The effect of incorporating 1–7% microsphere and nanoclay fillers on the physical properties of polyurethane (PU) foams containing 15% soybean oil-based polyol was investigated. Increasing filler percentage reduced the PU foam density. The compressive strength of PU foams decreased slightly when increasing the microsphere content from 1 to 3% and then increased. At 7% microsphere content, the foams displayed the same compressive strength as the control foams made from 100% petroleum polyol. For PU foams reinforced with nanoclay, their compressive strength changed little from 1 to 5%, but decreased at 7% due to a lower density and weaker matrix structure.
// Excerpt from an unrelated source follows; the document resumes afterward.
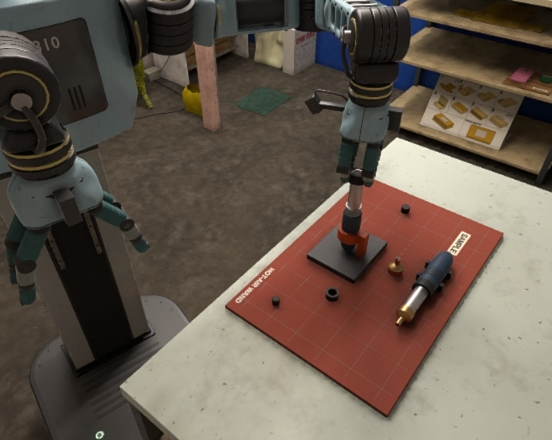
Foams containing 5 to 7% microspheres or 3 to 7% nanoclay had density-compressive strength comparable or superior to the control. Foams reinforced with fillers had more cells and smaller cell size than foams made from 15% soy-polyol but without fillers. During the foaming process, the maximal temperatures reached by PU foams were not affected by the presence of 1 to 7% of microspheres or nanoclay, but slightly lower than the control. In addition, foams with fillers displayed roughly the same thermal conductivity as soy-polyol based foams without fillers.